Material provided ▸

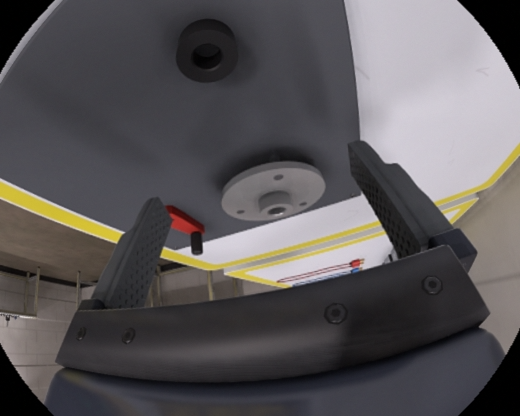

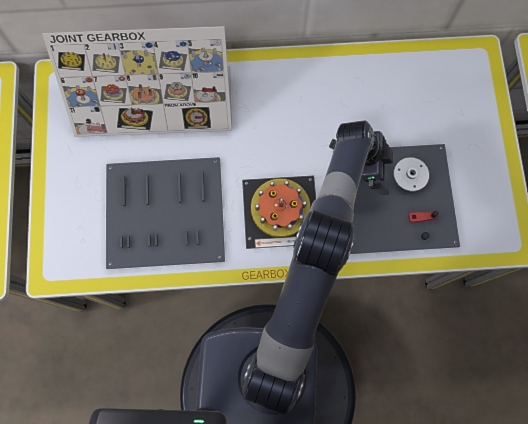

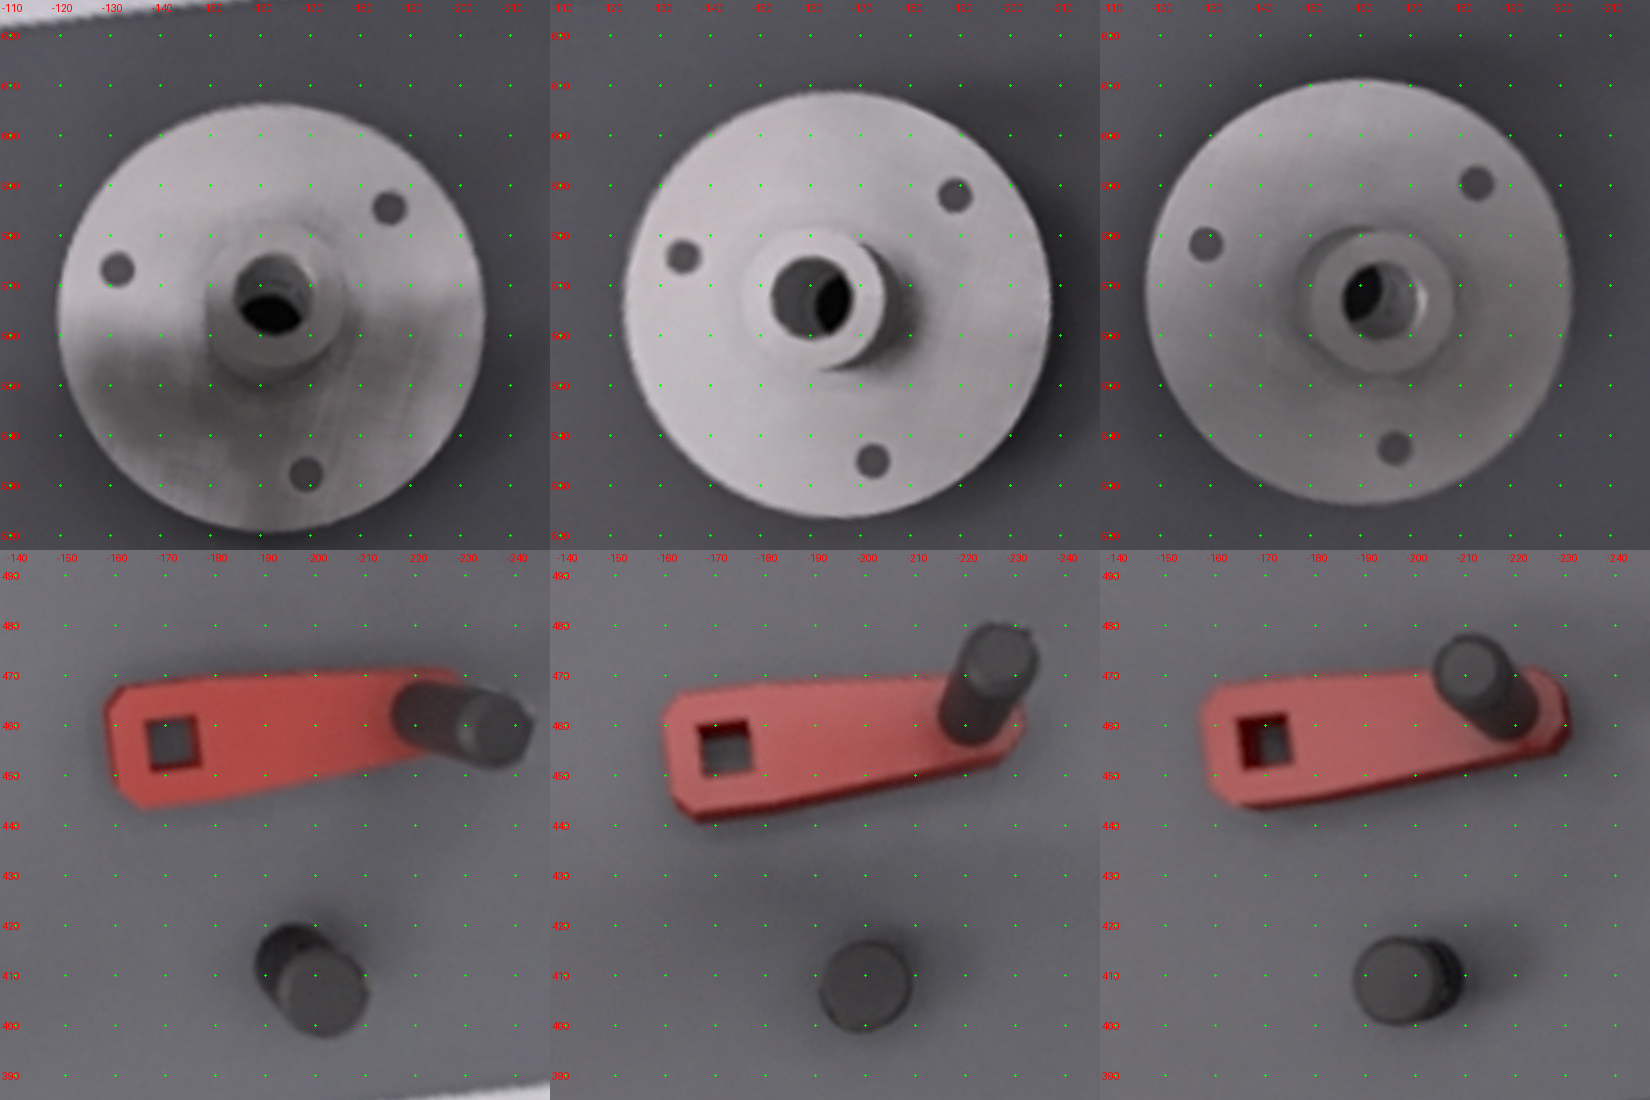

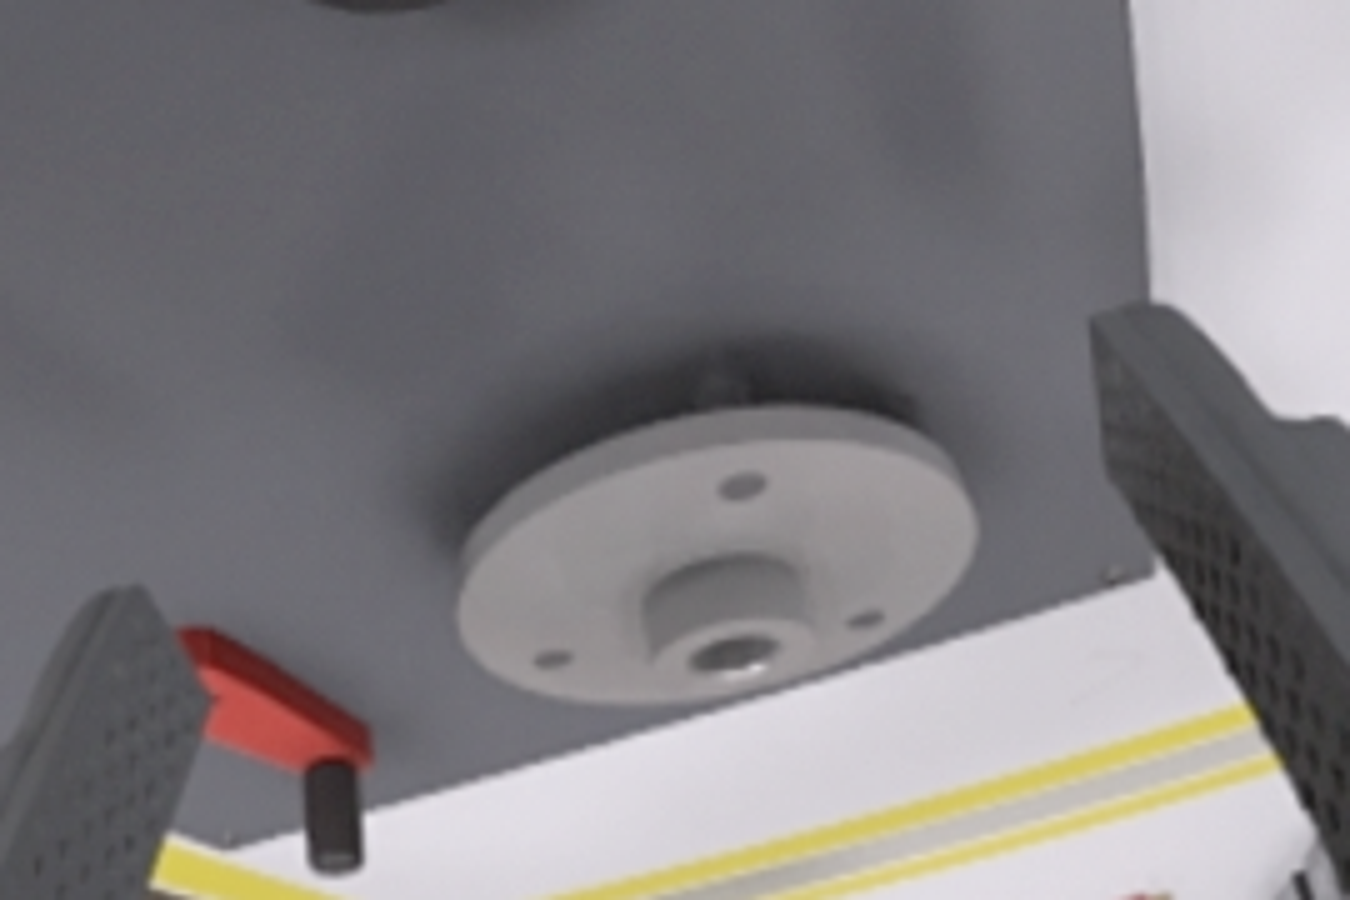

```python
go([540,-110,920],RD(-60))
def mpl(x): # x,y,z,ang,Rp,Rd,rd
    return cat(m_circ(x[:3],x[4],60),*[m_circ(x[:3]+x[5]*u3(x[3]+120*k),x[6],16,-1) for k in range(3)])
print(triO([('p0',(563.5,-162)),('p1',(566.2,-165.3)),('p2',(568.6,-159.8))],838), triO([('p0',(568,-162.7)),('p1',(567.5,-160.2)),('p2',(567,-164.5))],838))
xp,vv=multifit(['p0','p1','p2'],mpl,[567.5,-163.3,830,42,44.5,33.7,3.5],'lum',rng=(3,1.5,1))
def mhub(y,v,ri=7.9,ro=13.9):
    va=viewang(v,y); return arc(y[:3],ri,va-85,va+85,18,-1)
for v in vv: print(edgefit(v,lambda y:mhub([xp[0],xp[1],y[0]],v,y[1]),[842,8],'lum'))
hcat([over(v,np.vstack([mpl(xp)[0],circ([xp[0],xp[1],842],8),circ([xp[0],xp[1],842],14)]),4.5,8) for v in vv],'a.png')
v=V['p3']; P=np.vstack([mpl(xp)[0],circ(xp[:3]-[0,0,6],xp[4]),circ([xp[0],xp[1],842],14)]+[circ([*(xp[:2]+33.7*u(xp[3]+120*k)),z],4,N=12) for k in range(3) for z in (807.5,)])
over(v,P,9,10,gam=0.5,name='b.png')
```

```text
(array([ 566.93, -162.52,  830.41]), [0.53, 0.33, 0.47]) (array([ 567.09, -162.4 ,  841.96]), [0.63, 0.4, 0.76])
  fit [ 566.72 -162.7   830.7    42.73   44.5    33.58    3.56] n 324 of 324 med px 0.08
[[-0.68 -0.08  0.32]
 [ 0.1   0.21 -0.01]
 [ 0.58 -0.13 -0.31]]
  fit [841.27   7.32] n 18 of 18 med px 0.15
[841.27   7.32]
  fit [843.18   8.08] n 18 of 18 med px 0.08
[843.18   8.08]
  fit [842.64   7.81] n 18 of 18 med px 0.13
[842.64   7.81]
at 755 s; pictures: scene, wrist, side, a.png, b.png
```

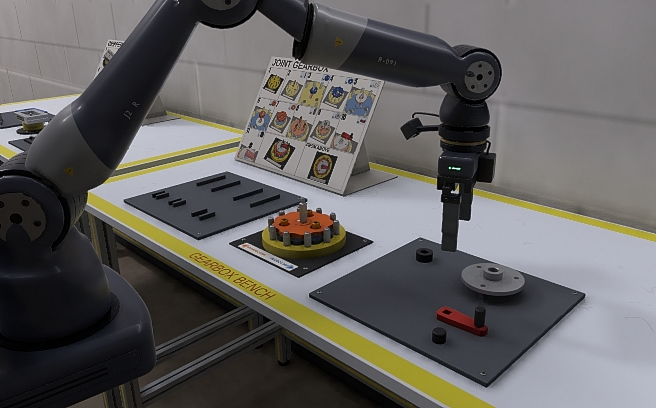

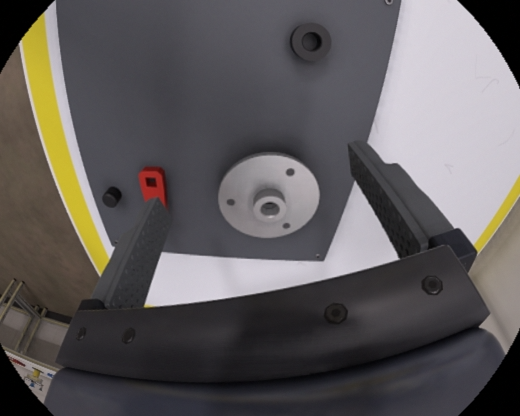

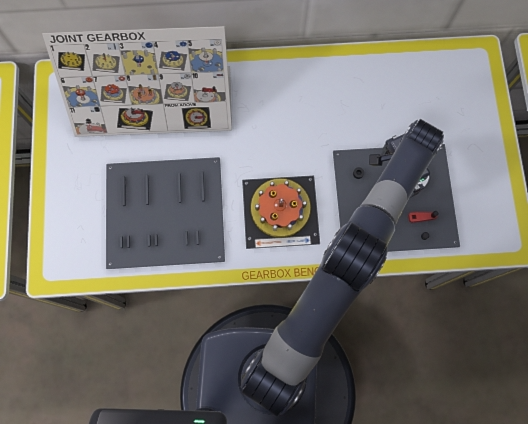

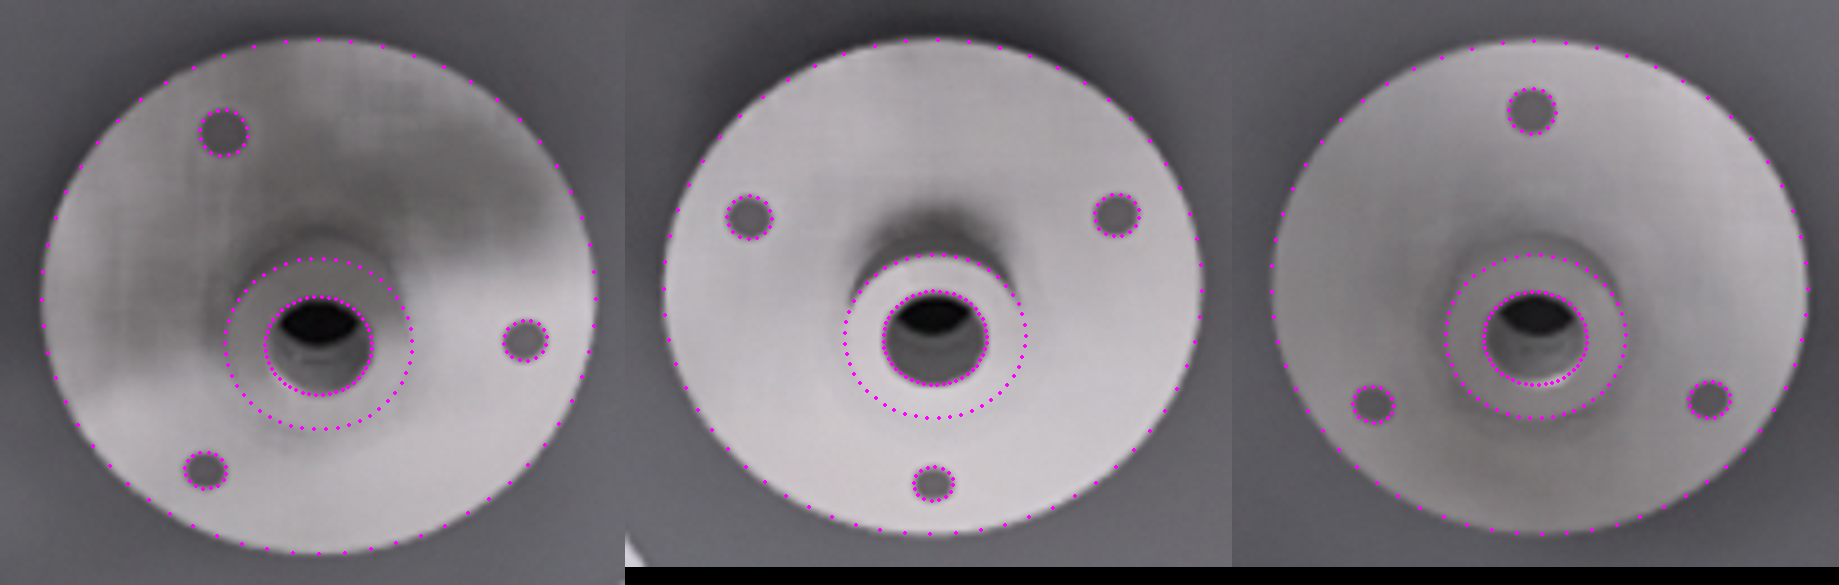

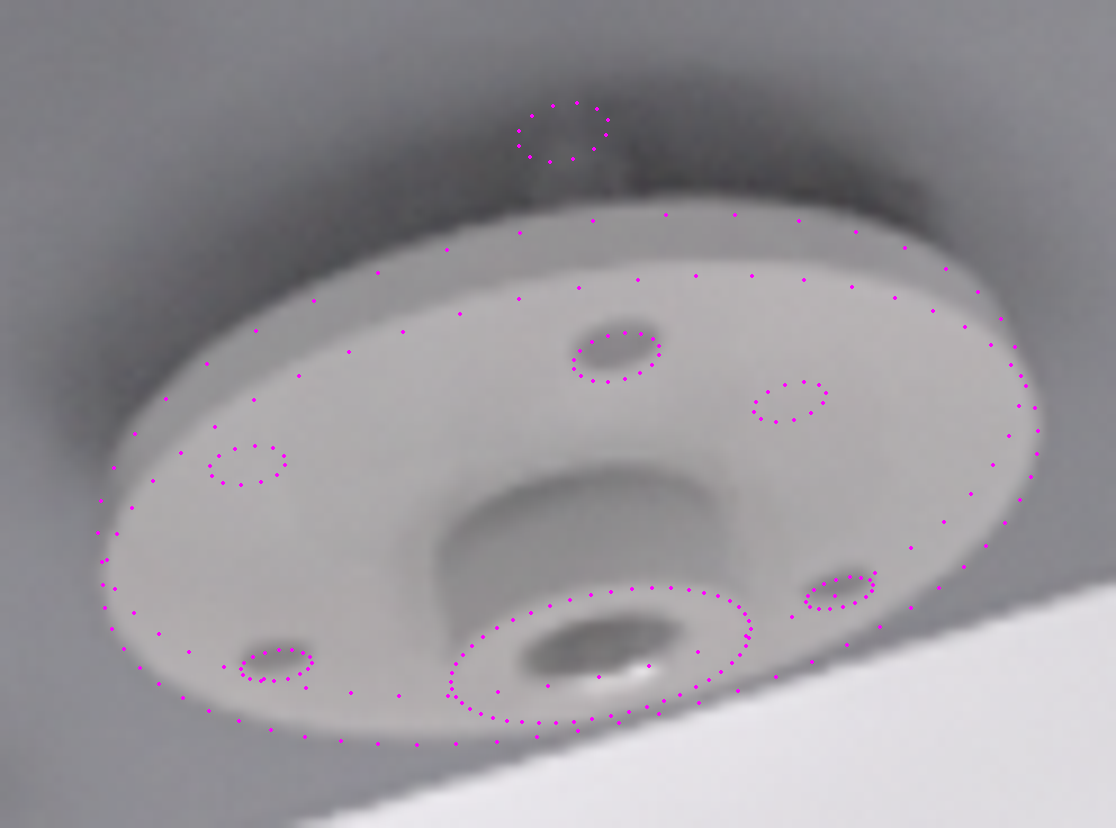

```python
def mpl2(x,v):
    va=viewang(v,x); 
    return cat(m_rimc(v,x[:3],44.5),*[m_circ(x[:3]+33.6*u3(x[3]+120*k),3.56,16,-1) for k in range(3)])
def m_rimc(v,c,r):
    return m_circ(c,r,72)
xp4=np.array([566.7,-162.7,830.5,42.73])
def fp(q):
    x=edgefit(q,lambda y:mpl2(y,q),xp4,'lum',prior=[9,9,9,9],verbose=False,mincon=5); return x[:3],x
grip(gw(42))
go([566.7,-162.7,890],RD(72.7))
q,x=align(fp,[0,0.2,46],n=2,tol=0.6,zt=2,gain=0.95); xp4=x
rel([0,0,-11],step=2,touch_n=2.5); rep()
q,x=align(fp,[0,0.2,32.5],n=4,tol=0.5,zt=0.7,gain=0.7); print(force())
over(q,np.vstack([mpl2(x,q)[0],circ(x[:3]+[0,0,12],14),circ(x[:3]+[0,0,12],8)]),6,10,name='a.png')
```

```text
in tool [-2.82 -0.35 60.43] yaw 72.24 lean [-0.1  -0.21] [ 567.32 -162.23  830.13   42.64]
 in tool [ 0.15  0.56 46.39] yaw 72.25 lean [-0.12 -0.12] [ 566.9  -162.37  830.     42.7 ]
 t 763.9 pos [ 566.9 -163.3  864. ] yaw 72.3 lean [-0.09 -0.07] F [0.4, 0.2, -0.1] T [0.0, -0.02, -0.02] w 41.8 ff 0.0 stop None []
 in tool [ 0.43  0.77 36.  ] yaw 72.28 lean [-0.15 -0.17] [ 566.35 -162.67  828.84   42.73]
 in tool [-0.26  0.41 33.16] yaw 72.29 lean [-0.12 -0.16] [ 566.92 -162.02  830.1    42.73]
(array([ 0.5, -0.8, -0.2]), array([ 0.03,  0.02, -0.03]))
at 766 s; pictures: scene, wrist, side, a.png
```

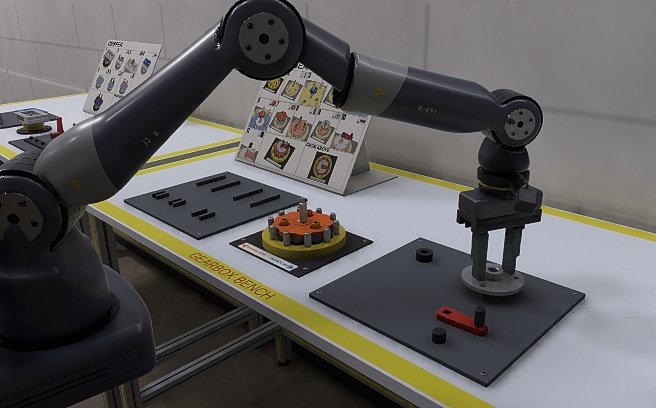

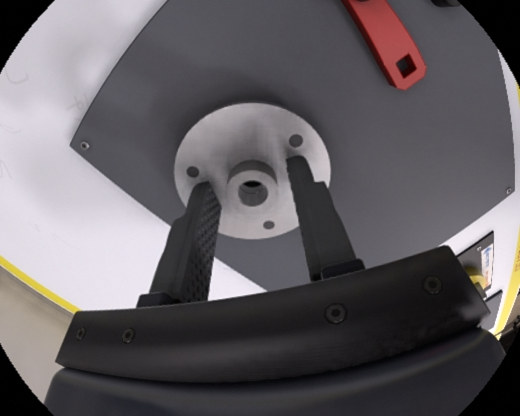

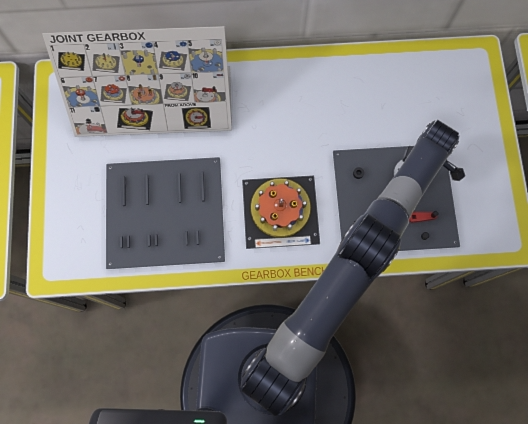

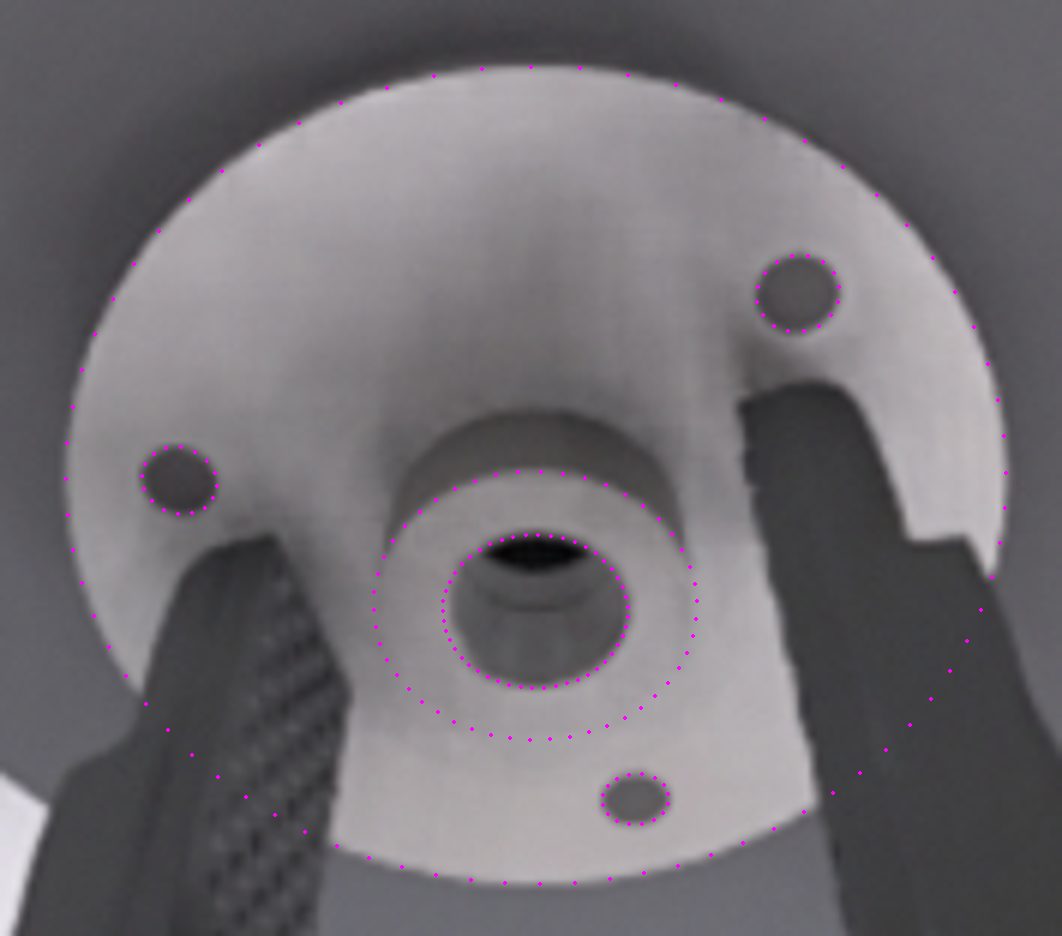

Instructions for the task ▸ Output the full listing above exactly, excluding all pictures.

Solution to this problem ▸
```python
go([540,-110,920],RD(-60))
def mpl(x): # x,y,z,ang,Rp,Rd,rd
    return cat(m_circ(x[:3],x[4],60),*[m_circ(x[:3]+x[5]*u3(x[3]+120*k),x[6],16,-1) for k in range(3)])
print(triO([('p0',(563.5,-162)),('p1',(566.2,-165.3)),('p2',(568.6,-159.8))],838), triO([('p0',(568,-162.7)),('p1',(567.5,-160.2)),('p2',(567,-164.5))],838))
xp,vv=multifit(['p0','p1','p2'],mpl,[567.5,-163.3,830,42,44.5,33.7,3.5],'lum',rng=(3,1.5,1))
def mhub(y,v,ri=7.9,ro=13.9):
    va=viewang(v,y); return arc(y[:3],ri,va-85,va+85,18,-1)
for v in vv: print(edgefit(v,lambda y:mhub([xp[0],xp[1],y[0]],v,y[1]),[842,8],'lum'))
hcat([over(v,np.vstack([mpl(xp)[0],circ([xp[0],xp[1],842],8),circ([xp[0],xp[1],842],14)]),4.5,8) for v in vv],'a.png')
v=V['p3']; P=np.vstack([mpl(xp)[0],circ(xp[:3]-[0,0,6],xp[4]),circ([xp[0],xp[1],842],14)]+[circ([*(xp[:2]+33.7*u(xp[3]+120*k)),z],4,N=12) for k in range(3) for z in (807.5,)])
over(v,P,9,10,gam=0.5,name='b.png')
```

```text
(array([ 566.93, -162.52,  830.41]), [0.53, 0.33, 0.47]) (array([ 567.09, -162.4 ,  841.96]), [0.63, 0.4, 0.76])
  fit [ 566.72 -162.7   830.7    42.73   44.5    33.58    3.56] n 324 of 324 med px 0.08
[[-0.68 -0.08  0.32]
 [ 0.1   0.21 -0.01]
 [ 0.58 -0.13 -0.31]]
  fit [841.27   7.32] n 18 of 18 med px 0.15
[841.27   7.32]
  fit [843.18   8.08] n 18 of 18 med px 0.08
[843.18   8.08]
  fit [842.64   7.81] n 18 of 18 med px 0.13
[842.64   7.81]
at 755 s; pictures: scene, wrist, side, a.png, b.png
```






```python
def mpl2(x,v):
    va=viewang(v,x); 
    return cat(m_rimc(v,x[:3],44.5),*[m_circ(x[:3]+33.6*u3(x[3]+120*k),3.56,16,-1) for k in range(3)])
def m_rimc(v,c,r):
    return m_circ(c,r,72)
xp4=np.array([566.7,-162.7,830.5,42.73])
def fp(q):
    x=edgefit(q,lambda y:mpl2(y,q),xp4,'lum',prior=[9,9,9,9],verbose=False,mincon=5); return x[:3],x
grip(gw(42))
go([566.7,-162.7,890],RD(72.7))
q,x=align(fp,[0,0.2,46],n=2,tol=0.6,zt=2,gain=0.95); xp4=x
rel([0,0,-11],step=2,touch_n=2.5); rep()
q,x=align(fp,[0,0.2,32.5],n=4,tol=0.5,zt=0.7,gain=0.7); print(force())
over(q,np.vstack([mpl2(x,q)[0],circ(x[:3]+[0,0,12],14),circ(x[:3]+[0,0,12],8)]),6,10,name='a.png')
```

```text
in tool [-2.82 -0.35 60.43] yaw 72.24 lean [-0.1  -0.21] [ 567.32 -162.23  830.13   42.64]
 in tool [ 0.15  0.56 46.39] yaw 72.25 lean [-0.12 -0.12] [ 566.9  -162.37  830.     42.7 ]
 t 763.9 pos [ 566.9 -163.3  864. ] yaw 72.3 lean [-0.09 -0.07] F [0.4, 0.2, -0.1] T [0.0, -0.02, -0.02] w 41.8 ff 0.0 stop None []
 in tool [ 0.43  0.77 36.  ] yaw 72.28 lean [-0.15 -0.17] [ 566.35 -162.67  828.84   42.73]
 in tool [-0.26  0.41 33.16] yaw 72.29 lean [-0.12 -0.16] [ 566.92 -162.02  830.1    42.73]
(array([ 0.5, -0.8, -0.2]), array([ 0.03,  0.02, -0.03]))
at 766 s; pictures: scene, wrist, side, a.png
```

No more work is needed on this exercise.